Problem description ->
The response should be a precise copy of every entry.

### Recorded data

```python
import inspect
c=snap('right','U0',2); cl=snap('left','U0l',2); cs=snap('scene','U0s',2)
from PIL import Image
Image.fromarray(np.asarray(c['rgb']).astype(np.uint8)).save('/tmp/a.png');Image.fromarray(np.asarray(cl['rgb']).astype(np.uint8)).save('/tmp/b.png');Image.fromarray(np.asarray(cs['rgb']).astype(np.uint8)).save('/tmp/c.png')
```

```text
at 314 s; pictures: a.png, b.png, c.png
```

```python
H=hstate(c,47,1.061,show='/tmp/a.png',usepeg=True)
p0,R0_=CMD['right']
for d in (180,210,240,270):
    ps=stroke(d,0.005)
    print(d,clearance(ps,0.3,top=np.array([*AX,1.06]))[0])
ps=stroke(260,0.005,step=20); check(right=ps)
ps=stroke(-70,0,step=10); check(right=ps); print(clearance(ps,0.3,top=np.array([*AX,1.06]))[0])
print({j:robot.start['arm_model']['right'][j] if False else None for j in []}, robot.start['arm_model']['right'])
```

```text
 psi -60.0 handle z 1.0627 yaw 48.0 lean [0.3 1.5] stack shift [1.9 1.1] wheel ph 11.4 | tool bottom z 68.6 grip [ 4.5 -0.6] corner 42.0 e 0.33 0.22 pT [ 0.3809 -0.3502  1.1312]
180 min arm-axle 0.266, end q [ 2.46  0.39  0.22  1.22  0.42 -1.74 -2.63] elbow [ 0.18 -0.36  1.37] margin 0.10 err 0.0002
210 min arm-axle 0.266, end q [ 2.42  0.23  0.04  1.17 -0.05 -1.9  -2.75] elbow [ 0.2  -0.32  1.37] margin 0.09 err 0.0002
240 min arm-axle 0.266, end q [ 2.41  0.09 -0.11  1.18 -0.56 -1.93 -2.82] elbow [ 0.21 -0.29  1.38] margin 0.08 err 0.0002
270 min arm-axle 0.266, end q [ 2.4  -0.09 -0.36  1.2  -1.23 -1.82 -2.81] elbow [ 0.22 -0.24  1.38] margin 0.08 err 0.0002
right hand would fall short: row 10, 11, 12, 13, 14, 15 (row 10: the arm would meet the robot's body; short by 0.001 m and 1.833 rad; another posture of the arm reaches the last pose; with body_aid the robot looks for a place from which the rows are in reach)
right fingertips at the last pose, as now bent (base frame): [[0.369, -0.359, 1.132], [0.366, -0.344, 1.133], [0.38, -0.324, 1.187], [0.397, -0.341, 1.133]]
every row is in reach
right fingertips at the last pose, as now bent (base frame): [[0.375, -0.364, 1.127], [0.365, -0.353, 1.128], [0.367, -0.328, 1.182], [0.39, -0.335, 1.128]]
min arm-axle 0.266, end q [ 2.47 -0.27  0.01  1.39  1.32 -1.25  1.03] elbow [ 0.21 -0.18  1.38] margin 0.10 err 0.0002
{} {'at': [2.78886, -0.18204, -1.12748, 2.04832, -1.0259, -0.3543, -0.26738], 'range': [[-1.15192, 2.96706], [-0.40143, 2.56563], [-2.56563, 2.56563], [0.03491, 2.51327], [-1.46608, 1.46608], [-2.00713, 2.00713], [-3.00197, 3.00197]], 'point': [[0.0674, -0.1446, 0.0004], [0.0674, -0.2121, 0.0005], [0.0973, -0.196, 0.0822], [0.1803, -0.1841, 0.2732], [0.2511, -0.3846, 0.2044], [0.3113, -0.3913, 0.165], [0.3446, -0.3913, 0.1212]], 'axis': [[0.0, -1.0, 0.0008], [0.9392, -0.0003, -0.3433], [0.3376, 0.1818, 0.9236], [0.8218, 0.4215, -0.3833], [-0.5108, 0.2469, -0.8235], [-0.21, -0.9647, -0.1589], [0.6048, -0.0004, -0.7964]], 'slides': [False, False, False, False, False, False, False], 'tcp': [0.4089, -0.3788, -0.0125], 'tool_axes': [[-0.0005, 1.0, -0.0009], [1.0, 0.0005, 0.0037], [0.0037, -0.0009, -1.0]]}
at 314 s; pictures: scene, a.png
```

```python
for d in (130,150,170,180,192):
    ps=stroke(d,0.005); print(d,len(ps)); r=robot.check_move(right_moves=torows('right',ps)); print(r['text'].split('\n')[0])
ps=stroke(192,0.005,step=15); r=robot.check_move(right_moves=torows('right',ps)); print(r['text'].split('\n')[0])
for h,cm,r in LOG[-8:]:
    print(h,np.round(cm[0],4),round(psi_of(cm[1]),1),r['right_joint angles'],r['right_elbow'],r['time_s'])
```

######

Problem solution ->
```python
import inspect
c=snap('right','U0',2); cl=snap('left','U0l',2); cs=snap('scene','U0s',2)
from PIL import Image
Image.fromarray(np.asarray(c['rgb']).astype(np.uint8)).save('/tmp/a.png');Image.fromarray(np.asarray(cl['rgb']).astype(np.uint8)).save('/tmp/b.png');Image.fromarray(np.asarray(cs['rgb']).astype(np.uint8)).save('/tmp/c.png')
```

```text
at 314 s; pictures: a.png, b.png, c.png
```

```python
H=hstate(c,47,1.061,show='/tmp/a.png',usepeg=True)
p0,R0_=CMD['right']
for d in (180,210,240,270):
    ps=stroke(d,0.005)
    print(d,clearance(ps,0.3,top=np.array([*AX,1.06]))[0])
ps=stroke(260,0.005,step=20); check(right=ps)
ps=stroke(-70,0,step=10); check(right=ps); print(clearance(ps,0.3,top=np.array([*AX,1.06]))[0])
print({j:robot.start['arm_model']['right'][j] if False else None for j in []}, robot.start['arm_model']['right'])
```

```text
 psi -60.0 handle z 1.0627 yaw 48.0 lean [0.3 1.5] stack shift [1.9 1.1] wheel ph 11.4 | tool bottom z 68.6 grip [ 4.5 -0.6] corner 42.0 e 0.33 0.22 pT [ 0.3809 -0.3502  1.1312]
180 min arm-axle 0.266, end q [ 2.46  0.39  0.22  1.22  0.42 -1.74 -2.63] elbow [ 0.18 -0.36  1.37] margin 0.10 err 0.0002
210 min arm-axle 0.266, end q [ 2.42  0.23  0.04  1.17 -0.05 -1.9  -2.75] elbow [ 0.2  -0.32  1.37] margin 0.09 err 0.0002
240 min arm-axle 0.266, end q [ 2.41  0.09 -0.11  1.18 -0.56 -1.93 -2.82] elbow [ 0.21 -0.29  1.38] margin 0.08 err 0.0002
270 min arm-axle 0.266, end q [ 2.4  -0.09 -0.36  1.2  -1.23 -1.82 -2.81] elbow [ 0.22 -0.24  1.38] margin 0.08 err 0.0002
right hand would fall short: row 10, 11, 12, 13, 14, 15 (row 10: the arm would meet the robot's body; short by 0.001 m and 1.833 rad; another posture of the arm reaches the last pose; with body_aid the robot looks for a place from which the rows are in reach)
right fingertips at the last pose, as now bent (base frame): [[0.369, -0.359, 1.132], [0.366, -0.344, 1.133], [0.38, -0.324, 1.187], [0.397, -0.341, 1.133]]
every row is in reach
right fingertips at the last pose, as now bent (base frame): [[0.375, -0.364, 1.127], [0.365, -0.353, 1.128], [0.367, -0.328, 1.182], [0.39, -0.335, 1.128]]
min arm-axle 0.266, end q [ 2.47 -0.27  0.01  1.39  1.32 -1.25  1.03] elbow [ 0.21 -0.18  1.38] margin 0.10 err 0.0002
{} {'at': [2.78886, -0.18204, -1.12748, 2.04832, -1.0259, -0.3543, -0.26738], 'range': [[-1.15192, 2.96706], [-0.40143, 2.56563], [-2.56563, 2.56563], [0.03491, 2.51327], [-1.46608, 1.46608], [-2.00713, 2.00713], [-3.00197, 3.00197]], 'point': [[0.0674, -0.1446, 0.0004], [0.0674, -0.2121, 0.0005], [0.0973, -0.196, 0.0822], [0.1803, -0.1841, 0.2732], [0.2511, -0.3846, 0.2044], [0.3113, -0.3913, 0.165], [0.3446, -0.3913, 0.1212]], 'axis': [[0.0, -1.0, 0.0008], [0.9392, -0.0003, -0.3433], [0.3376, 0.1818, 0.9236], [0.8218, 0.4215, -0.3833], [-0.5108, 0.2469, -0.8235], [-0.21, -0.9647, -0.1589], [0.6048, -0.0004, -0.7964]], 'slides': [False, False, False, False, False, False, False], 'tcp': [0.4089, -0.3788, -0.0125], 'tool_axes': [[-0.0005, 1.0, -0.0009], [1.0, 0.0005, 0.0037], [0.0037, -0.0009, -1.0]]}
at 314 s; pictures: scene, a.png
```

```python
for d in (130,150,170,180,192):
    ps=stroke(d,0.005); print(d,len(ps)); r=robot.check_move(right_moves=torows('right',ps)); print(r['text'].split('\n')[0])
ps=stroke(192,0.005,step=15); r=robot.check_move(right_moves=torows('right',ps)); print(r['text'].split('\n')[0])
for h,cm,r in LOG[-8:]:
    print(h,np.round(cm[0],4),round(psi_of(cm[1]),1),r['right_joint angles'],r['right_elbow'],r['time_s'])
```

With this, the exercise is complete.